There was menace in the room.
Chenkov’s soft voice broke it. “Even with Halloween tricks and lots of lighting, we need some shading of that from you, Lester. Mr. Norman, I should say we are not really that well acquainted even in your free and easy American way. Maybe, Mr. Norman, the young lady ran head on into some electrical circuit that made the illusions. Maybe, even, there was a stroke of summer lightning. But what I cannot understand—Mr. Norman, did you not seek an explanation? Did you not do anything, for instance, to show this girl you seem to have lost so unwillingly, this Valerie, how silly it
all was—Did you not try to, well, as in the books, to hold the lady?”
Lester swallowed with difficulty, and resumed, under the same compulsion to tell the truth.
“I heard Mrs. Wilson saying to me very softly ‘Lester, you can see it has all to work out this way.’ And then I forgot everything, because the glare of the flash had half blinded me, and now I could see again.
“I could see the door, and outside the moonlight, white as silver on the lonely beautiful trees and shrubs and grass of the desolate island. I could see walking through the moonlight the two of them—both now so bright—with their arms around each other—going away from us. And Valerie and Pete were in the room, but it was true that it had to be that way—they were looking at each other almost as Irene and that Dikon had looked at each other—they had gone away from me—”
Brown Eyes gave a little gasp and sobbed once, softly.
“Oh, Lester, you didn’t have to say it again—” she breathed.
“But he did say it again,” Dr. Schwartz remarked in a satisfied voice. “You had a theory about motive, Dr. Johnson. A motive for the Wilson couple. Will you state it clearly?”
“Lester will do that, poor boy. Just as last night, he’s going to be completely and fatally frank—” said Dr. Johnson. “The motive, Lester. We have all the rest—as you insist it happened. Now, the motive.”

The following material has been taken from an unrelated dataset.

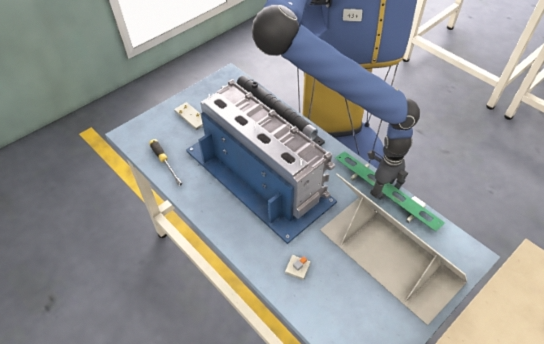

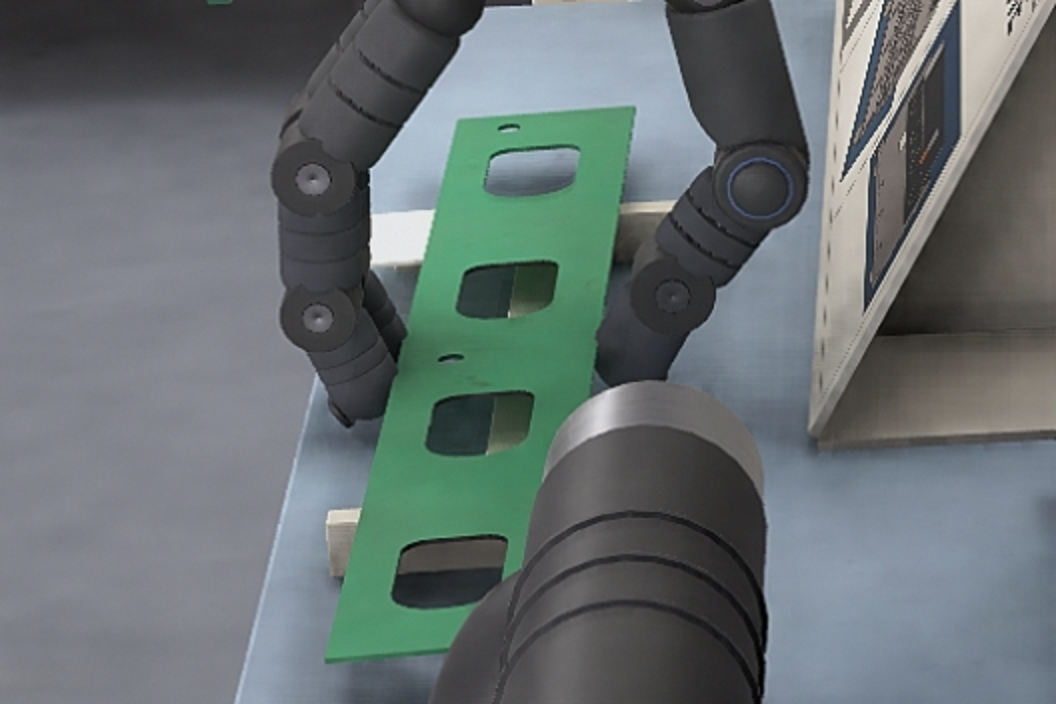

“I own this big research plant. Everybody knows I inherited it and that—Well, it means income to me. A big income on top of a fortune that’s big enough too.” Lester was very tired. It was true. As last night, now that he had lived all that again he was worn out, and didn’t care about anything, really. “I let other people run it for me, and they are doing just what still other people want them to do with it. If Valerie and I married, the Wilsons said it would be a waste, and Pete would just go on working for me.